3️⃣ Generate new candidates

Using the selected molecule in Step 2, play with the molecule generator implemented in the demo app. This is based on the MolMIM package (Reidenbach et al, 2022). MolMIM offers automated molecular generation optimising either for chemical beauty (QED) or SlogP.

Try to answer the following questions:

  • Are there new chemical structures in the generated candidates?

  • Do the generated candidates present better predicted biochemical profiles?

  • What would your next steps be?

4️⃣ Purchase compounds

To complete the demo, we suggest having a look at automated database querying to see which compounds or starting points we could directly purchase from vendors!

We are using Chem-Space to identify vendors.

5️⃣ Group discussion

Prepare to summarise your findings to the rest of the participants!


Glossary of Terms:

Artificial intelligence (AI): An overarching term that refers to software that mimics human reasoning.

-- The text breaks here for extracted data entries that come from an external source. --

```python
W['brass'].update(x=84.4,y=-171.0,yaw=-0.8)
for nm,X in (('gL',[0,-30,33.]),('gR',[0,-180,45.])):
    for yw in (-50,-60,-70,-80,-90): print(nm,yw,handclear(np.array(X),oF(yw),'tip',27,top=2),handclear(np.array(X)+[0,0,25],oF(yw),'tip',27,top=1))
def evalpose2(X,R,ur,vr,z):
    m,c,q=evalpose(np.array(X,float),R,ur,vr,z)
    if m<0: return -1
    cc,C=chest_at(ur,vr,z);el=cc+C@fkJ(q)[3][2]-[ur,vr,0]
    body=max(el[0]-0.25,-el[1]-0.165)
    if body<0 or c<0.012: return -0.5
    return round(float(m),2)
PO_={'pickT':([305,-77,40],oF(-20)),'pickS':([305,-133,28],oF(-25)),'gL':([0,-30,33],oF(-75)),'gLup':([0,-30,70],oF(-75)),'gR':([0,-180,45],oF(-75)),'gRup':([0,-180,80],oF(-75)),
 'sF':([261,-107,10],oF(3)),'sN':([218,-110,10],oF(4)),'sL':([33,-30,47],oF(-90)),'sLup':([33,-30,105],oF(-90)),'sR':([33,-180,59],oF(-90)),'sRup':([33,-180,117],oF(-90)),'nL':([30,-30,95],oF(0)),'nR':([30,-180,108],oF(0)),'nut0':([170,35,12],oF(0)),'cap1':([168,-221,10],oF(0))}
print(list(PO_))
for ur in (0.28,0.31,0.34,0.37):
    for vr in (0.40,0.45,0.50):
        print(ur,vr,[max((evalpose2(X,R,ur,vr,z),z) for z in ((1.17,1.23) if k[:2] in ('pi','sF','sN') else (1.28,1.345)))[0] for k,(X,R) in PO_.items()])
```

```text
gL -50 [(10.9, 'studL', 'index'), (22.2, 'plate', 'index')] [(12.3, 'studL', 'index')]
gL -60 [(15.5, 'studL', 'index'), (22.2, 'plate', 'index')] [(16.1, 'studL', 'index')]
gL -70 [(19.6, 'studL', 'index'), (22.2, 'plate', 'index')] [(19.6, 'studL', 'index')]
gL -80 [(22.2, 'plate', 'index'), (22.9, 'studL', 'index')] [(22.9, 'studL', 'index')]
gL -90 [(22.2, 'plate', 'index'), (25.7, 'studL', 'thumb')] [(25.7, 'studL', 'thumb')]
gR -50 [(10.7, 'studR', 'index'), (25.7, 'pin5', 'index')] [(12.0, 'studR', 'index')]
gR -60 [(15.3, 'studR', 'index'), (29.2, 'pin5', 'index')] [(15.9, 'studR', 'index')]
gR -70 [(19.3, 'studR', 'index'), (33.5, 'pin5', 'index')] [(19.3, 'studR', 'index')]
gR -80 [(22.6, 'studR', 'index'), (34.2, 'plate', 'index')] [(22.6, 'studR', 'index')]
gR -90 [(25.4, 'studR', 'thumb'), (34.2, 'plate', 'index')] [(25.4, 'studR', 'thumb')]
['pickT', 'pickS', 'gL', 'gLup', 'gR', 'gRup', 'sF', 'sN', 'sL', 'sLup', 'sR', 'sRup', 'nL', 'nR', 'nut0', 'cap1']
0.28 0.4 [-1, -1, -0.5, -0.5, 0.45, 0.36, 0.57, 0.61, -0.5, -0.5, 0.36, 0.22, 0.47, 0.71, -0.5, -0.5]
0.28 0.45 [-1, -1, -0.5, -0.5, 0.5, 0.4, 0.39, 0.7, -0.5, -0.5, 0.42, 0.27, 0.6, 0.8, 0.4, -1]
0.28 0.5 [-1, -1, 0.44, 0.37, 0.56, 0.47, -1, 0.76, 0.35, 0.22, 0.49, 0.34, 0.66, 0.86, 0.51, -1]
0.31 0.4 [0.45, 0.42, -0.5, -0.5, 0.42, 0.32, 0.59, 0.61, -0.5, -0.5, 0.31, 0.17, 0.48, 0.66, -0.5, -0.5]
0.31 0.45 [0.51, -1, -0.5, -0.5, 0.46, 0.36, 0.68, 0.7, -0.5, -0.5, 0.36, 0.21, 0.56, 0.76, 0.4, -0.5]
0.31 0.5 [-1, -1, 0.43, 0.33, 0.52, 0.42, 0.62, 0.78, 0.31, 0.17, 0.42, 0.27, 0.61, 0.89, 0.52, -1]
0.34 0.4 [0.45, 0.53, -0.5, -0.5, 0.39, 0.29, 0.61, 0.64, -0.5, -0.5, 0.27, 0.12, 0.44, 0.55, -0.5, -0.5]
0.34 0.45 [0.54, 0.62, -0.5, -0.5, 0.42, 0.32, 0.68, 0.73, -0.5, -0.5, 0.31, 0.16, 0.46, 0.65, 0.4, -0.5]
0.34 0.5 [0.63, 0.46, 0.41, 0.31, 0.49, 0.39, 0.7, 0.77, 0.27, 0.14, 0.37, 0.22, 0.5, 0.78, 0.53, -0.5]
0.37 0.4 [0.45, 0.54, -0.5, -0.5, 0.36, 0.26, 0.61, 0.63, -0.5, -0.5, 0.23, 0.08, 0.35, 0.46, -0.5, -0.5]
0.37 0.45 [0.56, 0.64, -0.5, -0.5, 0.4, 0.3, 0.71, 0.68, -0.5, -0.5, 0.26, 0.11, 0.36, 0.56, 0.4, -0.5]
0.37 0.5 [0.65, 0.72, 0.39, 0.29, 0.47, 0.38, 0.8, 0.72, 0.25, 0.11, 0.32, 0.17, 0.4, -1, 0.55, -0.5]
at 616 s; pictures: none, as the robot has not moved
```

Machine learning (ML): A subset of AI that employs various statistical methods and computational algorithms to analyse patterns from datasets and to provide meaningful insights and predictions.

Classification model: A ML model that predicts probability that a molecule belongs to a certain class, i.e. the ‘1’ (active) class or ‘0’ (inactive) class.

  • Activity cut-off: The experimental value used to classify compounds into ‘active’ and ‘inactive’ categories.

  • Prediction interpretation: The output of a classification model is typically a prediction probability, between 0 and 1, that the compound belongs to the ‘1’ (active) class. The closer the prediction probability is to 1, the more confident the model is that the compound belongs to the ‘1’ (active) class.

  • Prediction threshold: The cut-off applied to the model prediction scores to binarize the compounds into predicted actives and predicted inactives.

  • AUROC/ROC-AUC: The area under the receiver-operating characteristic curve. The ROC curve is constructed through a comparison of model predictions to the ground-truth values by plotting the true-positive rate versus the false-positive rate. The area under the ROC curve is a metric of model predictive performance typically between 0.5 (random classifier) and 1.0 (perfect classifier).

Regression model: A ML model that predicts the exact continuous experimental output, e.g. the specific molar solubility of a compound.

Large-language model (LLM): A model that has been trained on a large corpus of textual data to interpret plain text prompts and respond appropriately.

Generative models: AI methods that synthesise new outputs often in response to a prompt. For example, these can take the form of chemical generators that propose new compounds or large-language models.

IC50: The half maximal inhibitory concentration measures the drug concentration at which 50% of a biological process is inhibited.

pIC50: The negative log transformation of IC50 ‘-log(IC50)’ scales a dataset to a more linear range of values, which is more amenable to ML modelling.

MIC50: The minimum inhibitory concentration is the lowest drug concentration that visibly inhibits at least 50% of microbial growth. This is a less precise measurement than IC50 and is typically used in the serial dilution assays for in vitro whole-cell activity measurements.

Synthetic accessibility: An estimated score that captures the difficulty in synthesising a compound.

Chemical analogue: A compound that shares the majority of chemical features to another compound, particularly the core, with only small structural modifications.

Chemical space: The ensemble of all possible chemical structures.